Татуированный кивнул и, как огромный робот, механически зашагал через палату к двери, в сторону Сейдж. Пациентки расступались перед ним — по крайней мере, те, кто его заметил.
Когда суматоха улеглась, Леонард стал подталкивать Сейдж к кровати Розмари, уворачиваясь от непослушных рук и ног и обходя темные лужи. Когда татуированный санитар миновал три кровати, Леонард окликнул его:
— Эй, Уэйн! Смотри, кого мы нашли.
Уэйн? Сейдж насторожилась, не ожидая так скоро услышать это имя.
Татуированный обернулся и наморщил лоб.
— И где она была в этот раз?
— Да хрен знает, — пожал плечами Леонард. — Мы с Вик решили, что это ты нам должен сказать.

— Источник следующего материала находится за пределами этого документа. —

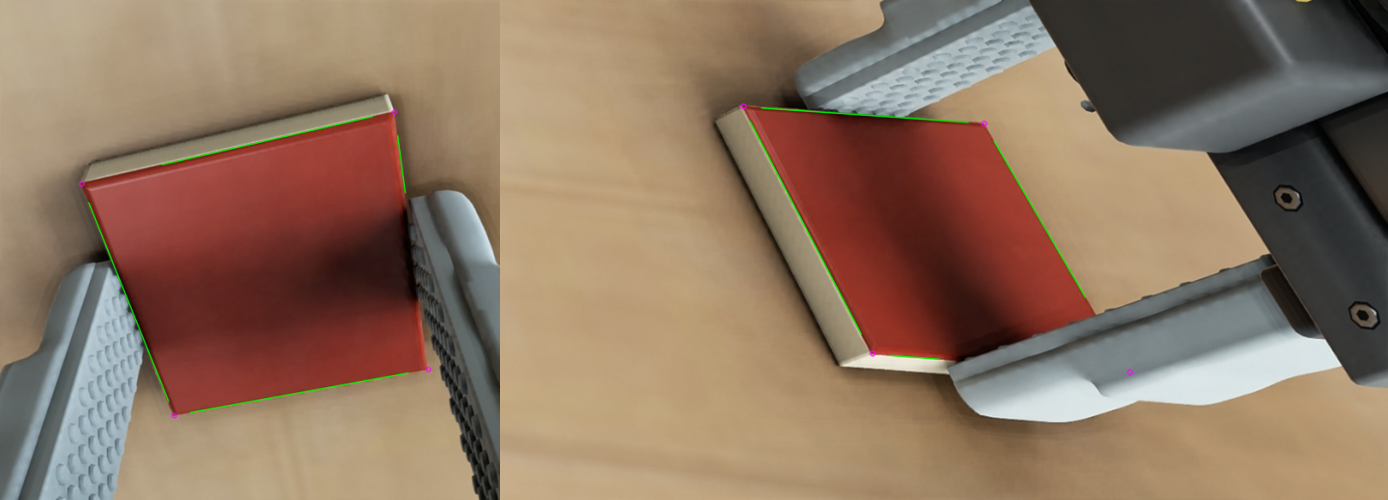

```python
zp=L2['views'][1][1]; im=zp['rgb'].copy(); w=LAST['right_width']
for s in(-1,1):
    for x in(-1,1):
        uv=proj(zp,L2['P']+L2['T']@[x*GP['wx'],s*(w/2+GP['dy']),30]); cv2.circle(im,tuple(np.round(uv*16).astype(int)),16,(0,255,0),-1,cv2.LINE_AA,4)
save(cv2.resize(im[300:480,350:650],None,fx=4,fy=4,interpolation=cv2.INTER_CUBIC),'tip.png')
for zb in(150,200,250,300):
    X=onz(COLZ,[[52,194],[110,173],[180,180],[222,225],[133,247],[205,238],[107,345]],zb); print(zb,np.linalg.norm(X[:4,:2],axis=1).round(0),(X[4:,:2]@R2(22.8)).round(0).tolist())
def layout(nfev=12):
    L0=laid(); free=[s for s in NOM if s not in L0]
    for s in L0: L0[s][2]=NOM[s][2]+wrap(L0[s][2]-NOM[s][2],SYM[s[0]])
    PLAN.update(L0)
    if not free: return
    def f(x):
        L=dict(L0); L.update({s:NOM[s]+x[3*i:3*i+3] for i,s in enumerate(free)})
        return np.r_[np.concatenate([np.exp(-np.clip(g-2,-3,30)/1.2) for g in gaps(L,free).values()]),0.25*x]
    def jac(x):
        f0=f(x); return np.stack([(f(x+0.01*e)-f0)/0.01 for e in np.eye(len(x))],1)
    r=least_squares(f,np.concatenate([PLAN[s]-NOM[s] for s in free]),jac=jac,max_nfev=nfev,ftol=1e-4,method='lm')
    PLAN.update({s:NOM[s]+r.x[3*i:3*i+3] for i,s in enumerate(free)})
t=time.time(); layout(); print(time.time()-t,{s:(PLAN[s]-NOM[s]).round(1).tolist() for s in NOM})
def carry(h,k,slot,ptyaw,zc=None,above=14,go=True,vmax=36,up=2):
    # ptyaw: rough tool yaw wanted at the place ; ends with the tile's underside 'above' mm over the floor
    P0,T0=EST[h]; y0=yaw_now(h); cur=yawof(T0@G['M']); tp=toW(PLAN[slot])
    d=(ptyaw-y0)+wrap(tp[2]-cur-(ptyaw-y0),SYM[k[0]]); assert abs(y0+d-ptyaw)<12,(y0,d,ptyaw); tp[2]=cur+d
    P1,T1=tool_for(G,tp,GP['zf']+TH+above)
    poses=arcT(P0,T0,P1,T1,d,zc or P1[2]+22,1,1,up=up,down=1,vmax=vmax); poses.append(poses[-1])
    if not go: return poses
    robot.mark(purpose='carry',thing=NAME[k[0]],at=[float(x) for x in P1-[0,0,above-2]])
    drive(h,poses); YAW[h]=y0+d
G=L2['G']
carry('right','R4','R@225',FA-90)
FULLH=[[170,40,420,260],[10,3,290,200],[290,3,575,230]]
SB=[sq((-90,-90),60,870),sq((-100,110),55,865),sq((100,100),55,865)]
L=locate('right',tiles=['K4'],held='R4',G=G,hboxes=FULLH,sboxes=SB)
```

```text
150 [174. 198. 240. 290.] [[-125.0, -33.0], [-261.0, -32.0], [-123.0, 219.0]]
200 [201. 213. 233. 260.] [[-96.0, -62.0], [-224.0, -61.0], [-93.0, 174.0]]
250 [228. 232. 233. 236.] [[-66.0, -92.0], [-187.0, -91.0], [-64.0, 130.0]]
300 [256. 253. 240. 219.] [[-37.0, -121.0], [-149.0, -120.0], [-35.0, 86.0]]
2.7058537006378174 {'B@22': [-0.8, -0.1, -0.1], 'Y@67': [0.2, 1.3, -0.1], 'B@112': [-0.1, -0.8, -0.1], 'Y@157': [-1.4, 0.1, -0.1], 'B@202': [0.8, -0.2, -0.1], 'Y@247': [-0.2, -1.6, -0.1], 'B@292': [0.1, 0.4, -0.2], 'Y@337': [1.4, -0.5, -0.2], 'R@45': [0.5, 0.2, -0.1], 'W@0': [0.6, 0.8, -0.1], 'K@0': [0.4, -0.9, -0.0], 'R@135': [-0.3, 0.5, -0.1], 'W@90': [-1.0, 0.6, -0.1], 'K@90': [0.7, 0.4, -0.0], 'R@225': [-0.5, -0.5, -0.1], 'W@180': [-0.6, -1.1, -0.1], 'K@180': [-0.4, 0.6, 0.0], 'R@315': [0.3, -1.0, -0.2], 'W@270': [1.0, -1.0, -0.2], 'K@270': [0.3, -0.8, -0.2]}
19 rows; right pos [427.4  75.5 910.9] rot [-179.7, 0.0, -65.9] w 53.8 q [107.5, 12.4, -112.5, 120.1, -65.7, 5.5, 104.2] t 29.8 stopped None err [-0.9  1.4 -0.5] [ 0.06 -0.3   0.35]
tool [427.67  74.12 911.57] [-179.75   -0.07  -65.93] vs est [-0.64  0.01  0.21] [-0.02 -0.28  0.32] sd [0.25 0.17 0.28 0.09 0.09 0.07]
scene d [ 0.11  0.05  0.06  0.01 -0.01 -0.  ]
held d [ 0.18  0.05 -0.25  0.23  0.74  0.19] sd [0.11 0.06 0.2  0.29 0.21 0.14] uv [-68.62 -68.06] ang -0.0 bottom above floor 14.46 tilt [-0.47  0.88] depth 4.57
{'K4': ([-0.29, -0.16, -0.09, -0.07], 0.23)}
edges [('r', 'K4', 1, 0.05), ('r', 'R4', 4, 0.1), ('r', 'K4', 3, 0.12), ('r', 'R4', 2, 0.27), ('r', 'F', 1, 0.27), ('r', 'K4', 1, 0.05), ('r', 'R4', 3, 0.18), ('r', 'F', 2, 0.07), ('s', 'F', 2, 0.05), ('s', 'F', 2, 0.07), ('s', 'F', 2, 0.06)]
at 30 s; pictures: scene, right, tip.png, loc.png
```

— Ага, щас, — буркнул Уэйн, недобро взглянув на него. — Вы бы завязывали со своими долбаными сплетнями. Как две кумы старые.
Он поднял с пола какую-то девочку, швырнул ее на кровать и снова направился к выходу.
Сейдж потупилась, не решаясь встретиться с ним взглядом. Только этого не хватало: единственный человек, кто может что-то знать о ее сестре, выглядел так, словно ему ничего не стоило оторвать кому-нибудь башку. Когда он отошел за пределы слышимости, она спросила Леонарда:
— Почему вы думаете, что он может знать, где Розмари?
— Дурочку мне тут не валяй, — отрезал тот. — Сама знаешь почему.
— Нет, не знаю. Клянусь, я понятия не имею.
— Ну-ну, как скажешь.
Он продолжал направлять ее между двумя рядами железных кроватей, мимо расползающейся лужи Норминой крови. Курчавая санитарка теперь сидела на матрасе рядом с Нормой, держа ее за запястье, и вытаскивала занозы у нее из ладони.
— Видела эту хрень? — спросил Леонард. — Теперь вспомнила что-нибудь?
Сейдж покачала головой, слишком подавленная, чтобы ответить.
Девочки и девушки, еще способные осознавать окружающий мир, смотрели на нее сочувственно и понимающе. Одна засмеялась, наклонилась к соседке и что-то прошептала ей, прикрывая рот ладонью. Другая сильно дернула Сейдж за волосы. Сейдж вскинула руку, пытаясь защититься, и съежилась, мечтая уменьшиться. Кто-то ледяными пальцами провел ей по щеке. Какая-то девушка встала и последовала за ней и Леонардом в конец ряда, где на предпоследней кровати сидела девочка-подросток, молча наблюдая за происходящим. На вид ей было около пятнадцати или шестнадцати лет, пронзительные голубые глаза выделялись на покрытом шрамами лице, мраморно-красном, как кусок замороженной говядины. Еще больше шрамов покрывали с одной стороны шею и руку.